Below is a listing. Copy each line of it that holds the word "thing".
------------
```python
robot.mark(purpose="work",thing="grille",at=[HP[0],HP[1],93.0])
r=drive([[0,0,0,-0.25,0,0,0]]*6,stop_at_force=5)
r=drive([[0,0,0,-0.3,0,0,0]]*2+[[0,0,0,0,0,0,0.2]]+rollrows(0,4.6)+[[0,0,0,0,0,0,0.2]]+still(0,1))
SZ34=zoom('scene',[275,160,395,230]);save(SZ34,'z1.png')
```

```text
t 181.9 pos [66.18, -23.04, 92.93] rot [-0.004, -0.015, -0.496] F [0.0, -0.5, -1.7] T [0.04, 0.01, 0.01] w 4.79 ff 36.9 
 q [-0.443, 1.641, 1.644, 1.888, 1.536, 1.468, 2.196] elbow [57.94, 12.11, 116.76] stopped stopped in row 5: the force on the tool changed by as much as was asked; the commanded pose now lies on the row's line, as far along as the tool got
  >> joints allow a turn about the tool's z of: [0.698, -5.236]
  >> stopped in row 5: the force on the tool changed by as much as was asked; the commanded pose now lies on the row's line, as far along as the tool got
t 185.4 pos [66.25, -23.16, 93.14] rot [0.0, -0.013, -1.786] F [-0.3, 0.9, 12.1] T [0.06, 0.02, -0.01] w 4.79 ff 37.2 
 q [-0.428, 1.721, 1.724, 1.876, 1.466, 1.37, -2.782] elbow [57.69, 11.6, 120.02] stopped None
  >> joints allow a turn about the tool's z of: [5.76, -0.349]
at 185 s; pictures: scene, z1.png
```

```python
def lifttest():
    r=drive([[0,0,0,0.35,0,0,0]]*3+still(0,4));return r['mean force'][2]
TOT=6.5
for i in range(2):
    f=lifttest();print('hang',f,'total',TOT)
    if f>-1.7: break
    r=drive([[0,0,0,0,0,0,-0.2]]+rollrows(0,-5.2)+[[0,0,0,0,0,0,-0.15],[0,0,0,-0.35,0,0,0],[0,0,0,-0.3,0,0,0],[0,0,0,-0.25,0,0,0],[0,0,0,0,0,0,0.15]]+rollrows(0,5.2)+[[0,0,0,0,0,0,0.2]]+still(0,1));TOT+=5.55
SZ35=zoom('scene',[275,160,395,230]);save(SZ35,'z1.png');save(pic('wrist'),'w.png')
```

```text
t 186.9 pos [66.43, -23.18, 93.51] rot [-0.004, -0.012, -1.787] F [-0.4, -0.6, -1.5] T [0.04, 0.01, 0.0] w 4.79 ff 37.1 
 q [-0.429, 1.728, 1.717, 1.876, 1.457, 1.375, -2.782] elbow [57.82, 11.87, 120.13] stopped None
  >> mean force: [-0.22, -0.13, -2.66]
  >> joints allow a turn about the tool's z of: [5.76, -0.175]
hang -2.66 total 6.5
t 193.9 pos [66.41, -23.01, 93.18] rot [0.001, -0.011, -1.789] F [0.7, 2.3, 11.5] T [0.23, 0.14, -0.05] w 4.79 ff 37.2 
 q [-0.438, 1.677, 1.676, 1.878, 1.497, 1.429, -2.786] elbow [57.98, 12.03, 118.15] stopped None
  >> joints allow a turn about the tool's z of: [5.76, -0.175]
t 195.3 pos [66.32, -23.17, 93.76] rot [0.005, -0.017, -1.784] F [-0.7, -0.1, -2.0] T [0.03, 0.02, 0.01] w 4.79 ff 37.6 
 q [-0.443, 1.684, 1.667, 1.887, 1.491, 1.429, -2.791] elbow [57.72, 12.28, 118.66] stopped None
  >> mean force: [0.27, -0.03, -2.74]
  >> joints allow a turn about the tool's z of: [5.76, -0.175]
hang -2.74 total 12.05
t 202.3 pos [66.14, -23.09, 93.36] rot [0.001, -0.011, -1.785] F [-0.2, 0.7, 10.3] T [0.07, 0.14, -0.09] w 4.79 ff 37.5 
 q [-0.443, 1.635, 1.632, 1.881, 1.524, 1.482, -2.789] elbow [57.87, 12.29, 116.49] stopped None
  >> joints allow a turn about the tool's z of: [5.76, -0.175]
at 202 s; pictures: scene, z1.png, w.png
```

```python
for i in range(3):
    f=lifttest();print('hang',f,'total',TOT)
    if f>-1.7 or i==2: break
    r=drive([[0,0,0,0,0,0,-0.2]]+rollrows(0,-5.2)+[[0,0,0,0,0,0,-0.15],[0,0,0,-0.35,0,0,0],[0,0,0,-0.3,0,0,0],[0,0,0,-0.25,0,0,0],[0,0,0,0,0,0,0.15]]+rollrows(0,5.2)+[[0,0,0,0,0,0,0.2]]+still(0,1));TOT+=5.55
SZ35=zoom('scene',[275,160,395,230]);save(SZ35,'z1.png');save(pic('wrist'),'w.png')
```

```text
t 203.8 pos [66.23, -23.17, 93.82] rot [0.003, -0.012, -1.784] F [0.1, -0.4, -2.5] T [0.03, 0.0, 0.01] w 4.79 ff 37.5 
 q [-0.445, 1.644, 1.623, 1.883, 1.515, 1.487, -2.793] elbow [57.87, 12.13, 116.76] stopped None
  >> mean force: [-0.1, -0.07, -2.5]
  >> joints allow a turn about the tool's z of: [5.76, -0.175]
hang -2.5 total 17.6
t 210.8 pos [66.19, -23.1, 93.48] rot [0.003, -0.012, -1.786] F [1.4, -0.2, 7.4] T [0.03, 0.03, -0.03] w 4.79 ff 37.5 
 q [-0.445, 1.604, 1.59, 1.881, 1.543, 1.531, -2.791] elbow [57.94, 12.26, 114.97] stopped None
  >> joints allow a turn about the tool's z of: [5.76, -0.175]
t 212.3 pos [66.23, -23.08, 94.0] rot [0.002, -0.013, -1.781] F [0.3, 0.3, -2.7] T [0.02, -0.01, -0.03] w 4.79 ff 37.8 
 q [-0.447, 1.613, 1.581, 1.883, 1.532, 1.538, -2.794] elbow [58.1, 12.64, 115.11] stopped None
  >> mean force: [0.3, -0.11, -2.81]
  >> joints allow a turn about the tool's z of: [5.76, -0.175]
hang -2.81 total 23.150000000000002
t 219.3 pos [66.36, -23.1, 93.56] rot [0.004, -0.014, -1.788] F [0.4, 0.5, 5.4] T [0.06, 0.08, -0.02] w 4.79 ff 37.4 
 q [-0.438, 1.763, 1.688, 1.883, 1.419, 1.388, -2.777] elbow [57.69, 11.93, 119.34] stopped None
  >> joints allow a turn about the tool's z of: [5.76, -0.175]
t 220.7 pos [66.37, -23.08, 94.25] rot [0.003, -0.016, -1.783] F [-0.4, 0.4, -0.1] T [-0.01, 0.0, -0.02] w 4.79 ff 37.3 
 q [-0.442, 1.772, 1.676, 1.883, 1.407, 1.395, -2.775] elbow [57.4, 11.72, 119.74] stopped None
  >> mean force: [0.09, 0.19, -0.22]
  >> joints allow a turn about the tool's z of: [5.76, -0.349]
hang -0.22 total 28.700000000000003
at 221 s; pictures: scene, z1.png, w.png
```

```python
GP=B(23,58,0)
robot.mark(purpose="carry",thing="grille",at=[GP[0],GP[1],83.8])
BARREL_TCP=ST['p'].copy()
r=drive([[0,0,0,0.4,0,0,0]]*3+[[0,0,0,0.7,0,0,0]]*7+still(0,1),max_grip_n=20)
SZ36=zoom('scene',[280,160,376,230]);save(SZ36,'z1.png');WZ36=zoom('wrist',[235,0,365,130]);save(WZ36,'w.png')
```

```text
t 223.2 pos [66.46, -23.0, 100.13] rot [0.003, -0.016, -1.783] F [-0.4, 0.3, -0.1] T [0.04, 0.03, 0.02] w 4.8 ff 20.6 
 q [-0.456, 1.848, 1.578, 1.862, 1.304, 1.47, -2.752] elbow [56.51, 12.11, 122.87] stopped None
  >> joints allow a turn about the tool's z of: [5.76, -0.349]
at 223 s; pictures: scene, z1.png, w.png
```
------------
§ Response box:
robot.mark(purpose="work",thing="grille",at=[HP[0],HP[1],93.0])
robot.mark(purpose="carry",thing="grille",at=[GP[0],GP[1],83.8])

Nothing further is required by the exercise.